Variational regularization of damage models based on the emulated RVE

Material models exhibiting softening effects due to damage or localization share the problem of leading to ill-posed boundary value problems that lead to physically meaningless, mesh-dependent finite element results. It is thus necessary to apply regularization techniques that couple local behavior, described, e.g., by internal variables, at a spatial level. The common way to do this is to take into account higher gradients of the field variables, thus introducing an internal length scale. In this paper, we suggest a different approach to regularization that does not make use of any nonlocal enhancement like the inclusion of higher gradients or integration over local sub-domains nor of any classical viscous effects.
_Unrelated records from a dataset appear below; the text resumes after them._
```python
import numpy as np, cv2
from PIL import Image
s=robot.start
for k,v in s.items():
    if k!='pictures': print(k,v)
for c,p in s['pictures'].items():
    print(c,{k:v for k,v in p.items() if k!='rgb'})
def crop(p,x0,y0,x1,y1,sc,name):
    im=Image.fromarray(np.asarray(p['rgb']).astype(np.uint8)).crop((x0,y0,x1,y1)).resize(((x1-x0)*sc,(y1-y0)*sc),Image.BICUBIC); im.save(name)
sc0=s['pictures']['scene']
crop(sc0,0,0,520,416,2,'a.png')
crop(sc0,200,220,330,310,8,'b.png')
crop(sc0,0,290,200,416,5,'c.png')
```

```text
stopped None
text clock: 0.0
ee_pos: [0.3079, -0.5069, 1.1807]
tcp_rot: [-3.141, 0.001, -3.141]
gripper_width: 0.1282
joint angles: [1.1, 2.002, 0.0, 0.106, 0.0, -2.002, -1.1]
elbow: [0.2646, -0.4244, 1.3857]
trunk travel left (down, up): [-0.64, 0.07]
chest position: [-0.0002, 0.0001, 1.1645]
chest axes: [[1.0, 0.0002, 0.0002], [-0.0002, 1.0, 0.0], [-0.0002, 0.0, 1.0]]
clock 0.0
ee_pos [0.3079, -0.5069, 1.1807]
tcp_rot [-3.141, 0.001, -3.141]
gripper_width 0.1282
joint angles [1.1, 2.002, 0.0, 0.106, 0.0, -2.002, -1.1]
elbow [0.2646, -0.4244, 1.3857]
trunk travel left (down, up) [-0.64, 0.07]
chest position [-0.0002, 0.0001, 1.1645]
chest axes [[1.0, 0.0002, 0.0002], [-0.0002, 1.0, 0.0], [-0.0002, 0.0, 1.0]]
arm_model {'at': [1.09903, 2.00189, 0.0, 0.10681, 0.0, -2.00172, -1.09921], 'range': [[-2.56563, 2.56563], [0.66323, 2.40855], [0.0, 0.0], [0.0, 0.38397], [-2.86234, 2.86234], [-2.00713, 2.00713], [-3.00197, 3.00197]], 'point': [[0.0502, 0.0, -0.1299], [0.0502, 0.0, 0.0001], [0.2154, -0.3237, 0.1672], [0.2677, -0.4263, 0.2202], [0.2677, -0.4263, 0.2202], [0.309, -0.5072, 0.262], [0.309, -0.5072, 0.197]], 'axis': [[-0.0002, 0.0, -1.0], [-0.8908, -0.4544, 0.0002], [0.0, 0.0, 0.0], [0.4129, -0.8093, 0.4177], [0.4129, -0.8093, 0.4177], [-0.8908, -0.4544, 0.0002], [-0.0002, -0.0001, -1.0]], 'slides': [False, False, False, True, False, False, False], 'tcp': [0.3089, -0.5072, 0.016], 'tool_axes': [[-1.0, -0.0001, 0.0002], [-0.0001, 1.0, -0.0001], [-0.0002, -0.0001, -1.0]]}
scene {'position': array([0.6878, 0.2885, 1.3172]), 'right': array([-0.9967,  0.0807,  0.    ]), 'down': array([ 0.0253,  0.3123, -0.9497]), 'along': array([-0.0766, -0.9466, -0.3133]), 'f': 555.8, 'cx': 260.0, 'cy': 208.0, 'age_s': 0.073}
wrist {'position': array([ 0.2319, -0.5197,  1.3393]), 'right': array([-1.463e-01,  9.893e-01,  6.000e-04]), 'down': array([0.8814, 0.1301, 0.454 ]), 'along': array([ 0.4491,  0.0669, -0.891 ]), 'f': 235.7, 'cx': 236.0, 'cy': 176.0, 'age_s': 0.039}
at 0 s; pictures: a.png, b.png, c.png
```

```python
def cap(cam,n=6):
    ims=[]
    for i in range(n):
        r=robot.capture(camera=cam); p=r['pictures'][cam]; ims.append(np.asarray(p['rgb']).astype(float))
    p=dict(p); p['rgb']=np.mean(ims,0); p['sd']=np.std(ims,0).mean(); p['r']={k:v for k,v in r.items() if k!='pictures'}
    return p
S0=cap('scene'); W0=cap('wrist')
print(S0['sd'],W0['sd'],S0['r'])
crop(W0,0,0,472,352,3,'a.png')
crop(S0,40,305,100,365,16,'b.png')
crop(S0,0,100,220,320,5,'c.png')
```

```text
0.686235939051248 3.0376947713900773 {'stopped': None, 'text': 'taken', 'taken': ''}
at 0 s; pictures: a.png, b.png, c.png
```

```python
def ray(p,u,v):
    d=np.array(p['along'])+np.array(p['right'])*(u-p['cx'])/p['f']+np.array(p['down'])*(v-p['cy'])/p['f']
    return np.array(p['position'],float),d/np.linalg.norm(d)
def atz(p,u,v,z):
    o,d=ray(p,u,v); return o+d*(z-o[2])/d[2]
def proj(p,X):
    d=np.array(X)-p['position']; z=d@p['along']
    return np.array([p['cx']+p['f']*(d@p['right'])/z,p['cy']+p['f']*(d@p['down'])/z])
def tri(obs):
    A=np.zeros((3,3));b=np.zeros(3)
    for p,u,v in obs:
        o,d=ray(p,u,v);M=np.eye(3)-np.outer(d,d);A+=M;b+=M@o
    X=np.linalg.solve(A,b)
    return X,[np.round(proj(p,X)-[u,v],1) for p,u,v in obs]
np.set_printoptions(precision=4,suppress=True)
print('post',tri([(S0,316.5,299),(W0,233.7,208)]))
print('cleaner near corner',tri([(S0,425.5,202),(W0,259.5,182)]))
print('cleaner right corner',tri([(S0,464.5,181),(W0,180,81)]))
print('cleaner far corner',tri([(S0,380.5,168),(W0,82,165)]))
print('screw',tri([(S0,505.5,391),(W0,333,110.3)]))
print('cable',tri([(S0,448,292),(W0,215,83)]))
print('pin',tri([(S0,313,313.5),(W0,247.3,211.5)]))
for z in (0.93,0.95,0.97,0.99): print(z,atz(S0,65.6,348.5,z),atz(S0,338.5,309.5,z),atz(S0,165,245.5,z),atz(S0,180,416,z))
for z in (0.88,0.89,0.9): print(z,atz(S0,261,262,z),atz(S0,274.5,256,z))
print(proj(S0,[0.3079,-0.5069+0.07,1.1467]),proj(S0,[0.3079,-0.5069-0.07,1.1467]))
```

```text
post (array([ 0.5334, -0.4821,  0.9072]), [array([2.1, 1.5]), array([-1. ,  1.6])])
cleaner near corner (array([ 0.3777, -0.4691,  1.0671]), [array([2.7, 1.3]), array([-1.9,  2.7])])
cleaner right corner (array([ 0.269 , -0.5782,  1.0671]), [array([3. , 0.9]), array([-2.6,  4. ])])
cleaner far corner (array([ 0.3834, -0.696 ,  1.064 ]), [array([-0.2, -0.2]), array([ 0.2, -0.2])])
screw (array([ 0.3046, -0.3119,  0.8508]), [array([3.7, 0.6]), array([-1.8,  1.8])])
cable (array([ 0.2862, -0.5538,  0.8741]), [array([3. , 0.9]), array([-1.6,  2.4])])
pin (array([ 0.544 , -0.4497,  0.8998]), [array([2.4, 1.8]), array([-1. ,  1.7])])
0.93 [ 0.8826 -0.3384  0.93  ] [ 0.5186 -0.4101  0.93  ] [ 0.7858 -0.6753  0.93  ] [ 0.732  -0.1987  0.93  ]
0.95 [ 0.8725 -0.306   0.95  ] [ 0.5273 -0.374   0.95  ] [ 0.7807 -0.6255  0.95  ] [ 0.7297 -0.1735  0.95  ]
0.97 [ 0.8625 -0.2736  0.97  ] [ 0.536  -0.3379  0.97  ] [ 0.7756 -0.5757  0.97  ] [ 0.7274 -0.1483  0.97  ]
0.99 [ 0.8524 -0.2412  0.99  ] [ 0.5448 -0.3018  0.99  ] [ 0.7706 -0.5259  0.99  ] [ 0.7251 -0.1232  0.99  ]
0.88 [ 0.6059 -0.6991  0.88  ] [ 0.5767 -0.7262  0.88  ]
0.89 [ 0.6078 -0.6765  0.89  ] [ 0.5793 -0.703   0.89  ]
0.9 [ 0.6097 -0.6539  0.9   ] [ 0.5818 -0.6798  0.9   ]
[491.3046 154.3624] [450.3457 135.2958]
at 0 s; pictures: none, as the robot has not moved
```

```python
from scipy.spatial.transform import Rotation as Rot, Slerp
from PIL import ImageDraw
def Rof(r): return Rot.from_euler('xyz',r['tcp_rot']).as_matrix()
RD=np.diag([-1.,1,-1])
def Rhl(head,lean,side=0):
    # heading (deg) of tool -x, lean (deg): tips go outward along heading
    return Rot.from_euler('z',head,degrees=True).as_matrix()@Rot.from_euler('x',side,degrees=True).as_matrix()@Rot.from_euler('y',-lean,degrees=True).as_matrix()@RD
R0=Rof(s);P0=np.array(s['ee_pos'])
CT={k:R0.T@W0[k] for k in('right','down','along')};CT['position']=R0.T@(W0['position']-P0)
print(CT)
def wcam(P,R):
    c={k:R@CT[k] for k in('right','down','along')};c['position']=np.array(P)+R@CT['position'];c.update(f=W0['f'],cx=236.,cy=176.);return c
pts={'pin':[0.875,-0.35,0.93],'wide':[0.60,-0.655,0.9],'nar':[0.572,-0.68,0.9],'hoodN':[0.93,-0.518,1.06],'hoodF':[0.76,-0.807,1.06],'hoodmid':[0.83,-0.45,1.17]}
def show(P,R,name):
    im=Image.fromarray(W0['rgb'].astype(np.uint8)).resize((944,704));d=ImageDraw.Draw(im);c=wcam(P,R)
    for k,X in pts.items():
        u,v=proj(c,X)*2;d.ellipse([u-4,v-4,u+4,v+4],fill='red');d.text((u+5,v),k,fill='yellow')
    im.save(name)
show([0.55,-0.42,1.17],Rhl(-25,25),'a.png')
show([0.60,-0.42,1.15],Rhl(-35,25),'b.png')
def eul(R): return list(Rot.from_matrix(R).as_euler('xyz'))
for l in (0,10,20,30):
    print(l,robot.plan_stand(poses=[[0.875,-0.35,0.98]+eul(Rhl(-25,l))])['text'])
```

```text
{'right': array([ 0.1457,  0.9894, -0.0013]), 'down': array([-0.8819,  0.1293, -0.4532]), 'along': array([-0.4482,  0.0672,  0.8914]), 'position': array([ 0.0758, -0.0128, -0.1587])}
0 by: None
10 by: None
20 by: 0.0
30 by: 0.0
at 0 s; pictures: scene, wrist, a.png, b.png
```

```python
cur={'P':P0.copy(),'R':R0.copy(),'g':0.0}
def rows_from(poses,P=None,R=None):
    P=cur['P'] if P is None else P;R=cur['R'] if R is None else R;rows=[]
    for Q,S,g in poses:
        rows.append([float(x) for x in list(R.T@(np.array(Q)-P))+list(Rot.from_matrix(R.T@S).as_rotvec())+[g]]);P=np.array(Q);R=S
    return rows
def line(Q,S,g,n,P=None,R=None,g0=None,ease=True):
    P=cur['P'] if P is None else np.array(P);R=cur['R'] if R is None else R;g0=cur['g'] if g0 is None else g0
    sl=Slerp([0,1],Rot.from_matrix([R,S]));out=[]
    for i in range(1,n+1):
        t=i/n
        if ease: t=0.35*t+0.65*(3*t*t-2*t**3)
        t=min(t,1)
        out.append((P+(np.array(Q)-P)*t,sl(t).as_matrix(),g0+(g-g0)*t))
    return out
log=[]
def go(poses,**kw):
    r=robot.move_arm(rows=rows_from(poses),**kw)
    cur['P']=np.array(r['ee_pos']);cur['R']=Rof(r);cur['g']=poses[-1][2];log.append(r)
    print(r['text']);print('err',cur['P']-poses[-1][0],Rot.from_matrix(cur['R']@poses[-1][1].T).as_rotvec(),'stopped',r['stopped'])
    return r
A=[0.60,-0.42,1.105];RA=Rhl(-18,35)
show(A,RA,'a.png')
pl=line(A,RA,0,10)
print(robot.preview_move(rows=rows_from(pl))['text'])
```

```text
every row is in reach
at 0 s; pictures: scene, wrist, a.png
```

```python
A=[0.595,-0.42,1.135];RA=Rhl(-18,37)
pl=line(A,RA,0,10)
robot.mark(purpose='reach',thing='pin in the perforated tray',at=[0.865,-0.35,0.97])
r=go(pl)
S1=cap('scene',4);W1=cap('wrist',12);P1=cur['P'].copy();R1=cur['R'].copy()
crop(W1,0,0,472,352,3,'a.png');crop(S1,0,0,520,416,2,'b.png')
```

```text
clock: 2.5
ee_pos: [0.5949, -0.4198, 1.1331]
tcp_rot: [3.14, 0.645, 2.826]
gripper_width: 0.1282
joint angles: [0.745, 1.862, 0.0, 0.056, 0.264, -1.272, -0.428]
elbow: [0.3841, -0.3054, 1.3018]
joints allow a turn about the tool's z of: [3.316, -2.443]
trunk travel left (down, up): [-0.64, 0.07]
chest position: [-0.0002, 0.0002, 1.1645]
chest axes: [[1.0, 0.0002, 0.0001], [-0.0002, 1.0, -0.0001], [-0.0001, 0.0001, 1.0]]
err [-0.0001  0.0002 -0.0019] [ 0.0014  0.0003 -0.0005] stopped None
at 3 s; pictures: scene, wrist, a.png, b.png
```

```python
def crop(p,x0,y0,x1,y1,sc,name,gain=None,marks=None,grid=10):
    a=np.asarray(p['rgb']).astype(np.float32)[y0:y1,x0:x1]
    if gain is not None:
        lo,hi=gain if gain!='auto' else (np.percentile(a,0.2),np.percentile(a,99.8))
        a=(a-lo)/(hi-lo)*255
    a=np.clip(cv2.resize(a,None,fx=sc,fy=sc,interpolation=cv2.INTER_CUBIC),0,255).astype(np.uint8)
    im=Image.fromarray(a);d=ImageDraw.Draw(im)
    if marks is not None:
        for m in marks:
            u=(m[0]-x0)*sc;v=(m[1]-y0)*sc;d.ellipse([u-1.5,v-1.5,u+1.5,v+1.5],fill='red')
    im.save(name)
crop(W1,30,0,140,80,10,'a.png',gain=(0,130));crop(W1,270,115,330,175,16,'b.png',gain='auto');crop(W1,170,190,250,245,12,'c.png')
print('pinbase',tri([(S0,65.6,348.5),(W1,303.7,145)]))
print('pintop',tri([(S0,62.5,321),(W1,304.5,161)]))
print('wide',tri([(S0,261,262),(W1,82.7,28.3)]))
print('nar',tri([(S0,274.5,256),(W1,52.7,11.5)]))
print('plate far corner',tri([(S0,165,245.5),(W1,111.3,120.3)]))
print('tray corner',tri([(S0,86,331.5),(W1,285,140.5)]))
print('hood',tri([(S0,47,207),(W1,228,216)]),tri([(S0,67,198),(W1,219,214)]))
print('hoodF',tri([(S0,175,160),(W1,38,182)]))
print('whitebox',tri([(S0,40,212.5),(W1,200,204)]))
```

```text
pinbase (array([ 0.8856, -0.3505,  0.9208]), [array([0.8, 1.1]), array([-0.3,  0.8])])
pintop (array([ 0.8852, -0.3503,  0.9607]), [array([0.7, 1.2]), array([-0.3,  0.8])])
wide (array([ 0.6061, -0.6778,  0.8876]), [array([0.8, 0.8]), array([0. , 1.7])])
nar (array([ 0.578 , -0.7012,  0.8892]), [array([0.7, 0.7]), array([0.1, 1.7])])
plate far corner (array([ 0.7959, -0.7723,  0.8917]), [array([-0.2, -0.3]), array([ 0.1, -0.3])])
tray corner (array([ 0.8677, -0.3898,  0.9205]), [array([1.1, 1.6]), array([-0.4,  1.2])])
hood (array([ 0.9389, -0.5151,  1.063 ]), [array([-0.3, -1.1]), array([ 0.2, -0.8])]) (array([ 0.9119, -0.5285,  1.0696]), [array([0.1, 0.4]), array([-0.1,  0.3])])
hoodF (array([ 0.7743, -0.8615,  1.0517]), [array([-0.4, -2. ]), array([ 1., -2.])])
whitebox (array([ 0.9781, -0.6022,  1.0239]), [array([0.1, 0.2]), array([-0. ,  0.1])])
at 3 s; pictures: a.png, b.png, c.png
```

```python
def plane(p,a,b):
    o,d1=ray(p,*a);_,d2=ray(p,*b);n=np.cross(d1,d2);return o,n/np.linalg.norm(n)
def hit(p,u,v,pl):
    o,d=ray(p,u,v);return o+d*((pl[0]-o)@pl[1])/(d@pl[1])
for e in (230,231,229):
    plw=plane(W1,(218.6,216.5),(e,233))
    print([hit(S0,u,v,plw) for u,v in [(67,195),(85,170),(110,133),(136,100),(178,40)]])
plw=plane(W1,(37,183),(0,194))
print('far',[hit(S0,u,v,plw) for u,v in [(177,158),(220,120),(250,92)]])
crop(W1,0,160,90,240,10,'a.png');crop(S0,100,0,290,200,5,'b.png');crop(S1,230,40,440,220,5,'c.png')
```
Instead we perform an appropriate relaxation of the (condensed) free energy in a time-incremental setting which leads to a modified energy that is coercive and satisfies quasiconvexity in an approximate way. Thus, in every time increment a regular boundary value problem is solved. The proposed approach holds the same advantage as other methods, but with less numerical effort. We start with the theoretical derivation, discuss a rate-independent version of the proposed model and present details of the numerical treatment. Finally, we give finite element results that demonstrate the efficiency of this new approach.

Automated summary

This paper proposes a regularization method that does not rely on nonlocal enhancements or classical viscous effects, solving a regular boundary value problem in each time increment with less numerical effort.